There were no government directives from Lebanon on Sunday morning, Reuters reported.
Israel's military said on Sunday that a barrage of approximately 150 rockets, cruise missiles and drones were launched overnight toward Israeli soil.
Sirens sounded across Israel all night as multiple rockets and missiles were fired, most of which were intercepted by Israeli aerial defense systems, the military said.
Several buildings were struck, including a house badly damaged near the Israeli city of Haifa. Rescue teams treated the wounded but there were no reports of deaths. Residents had been instructed to stay near bomb shelters and safe rooms.
Hezbollah said it targeted Israel's Ramat David Airbase with successive barrages of missiles, in the deepest strikes it has claimed since hostilities began.
The UN special coordinator in Lebanon, Jeanine Hennis-Plasschaert, said in a post on X that "with the region on the brink of an imminent catastrophe, it cannot be overstated enough: there is NO military solution that will make either side safer".
The US State Department on Saturday urged its citizens in Lebanon to leave the country while commercial options remain available over fears of a wider conflict.
In Friday's attack, Hezbollah said 16 members, including senior leader Ibrahim Aqil and another commander Ahmed Wahbi, were among those killed.
Israel's army said it hit an underground gathering of Aqil and leaders of Hezbollah's Radwan forces, and had almost completely dismantled its military chain of command.
The attack leveled a multistory residential building in the crowded suburb and damaged a nursery next door, a security source said.

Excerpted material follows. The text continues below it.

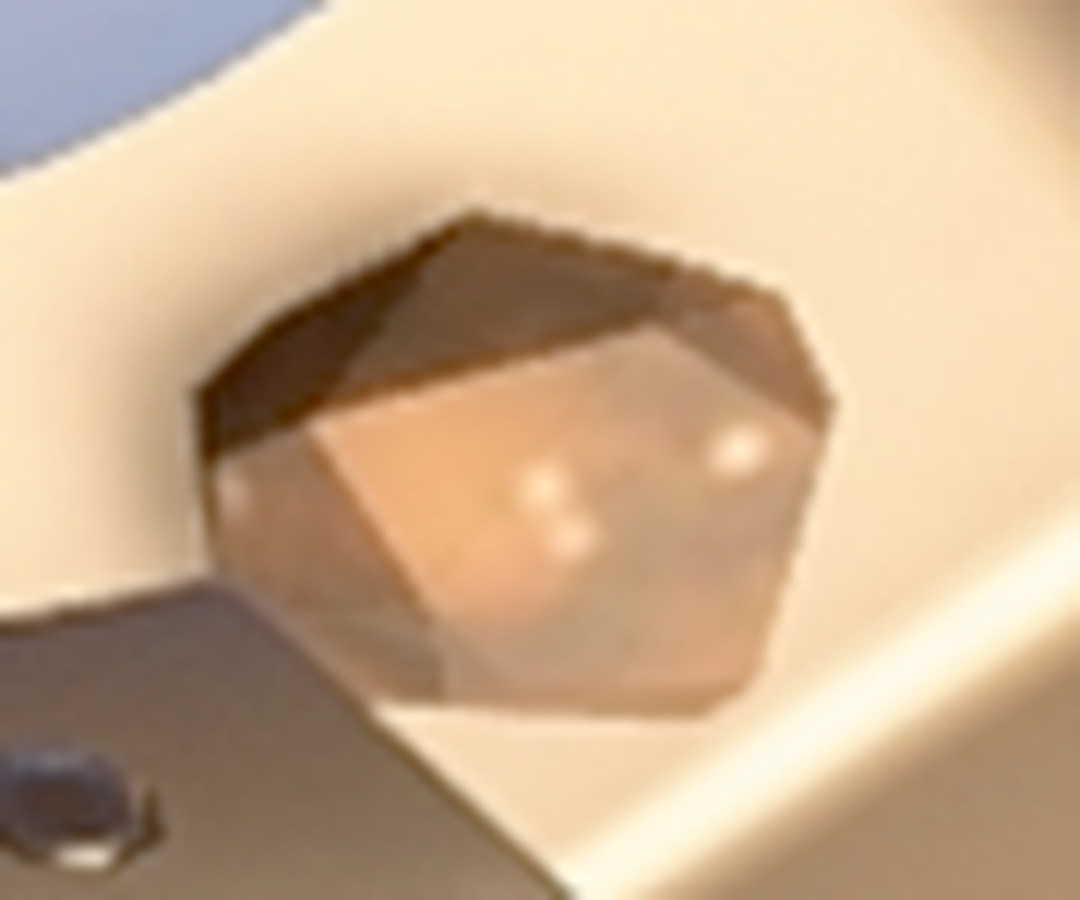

At least three children and seven women were among those killed, according to the health ministry.
Friday's strike inflicted another blow on Hezbollah after two days of attacks last week, in which pagers and walkie-talkies used by its members exploded.
The death toll in those attacks, widely believed to have been carried out by Israel, has risen to 39 with more than 3,000 injured. Israel has neither confirmed nor denied involvement.
In what it said was the initial retaliation for the attacks with the exploding devices, Hezbollah posted on its Telegram channel on Sunday that it had launched rockets at Israeli military-industry facilities.
Israel quickly responded, striking Hezbollah targets in Lebanon, the military said in a statement.
The developments marked the escalation of the conflict on the Israel-Lebanon border that began on Oct 8, when Hezbollah launched rockets at Israel in solidarity with Hamas in the Gaza Strip, prompting Israel's retaliatory artillery fire and airstrikes into southeastern Lebanon.
Hezbollah says it will keep fighting until Israel agrees to a truce in Gaza.
An Israeli strike on a school in northern Gaza on Saturday killed at least 22 people, according to the Gaza Health Ministry, while the Israeli army said it targeted a Hamas command center in what used to be a school.
Another 30 were wounded in the strike on the school in the Zeitoun area of Gaza City, the ministry said in a statement.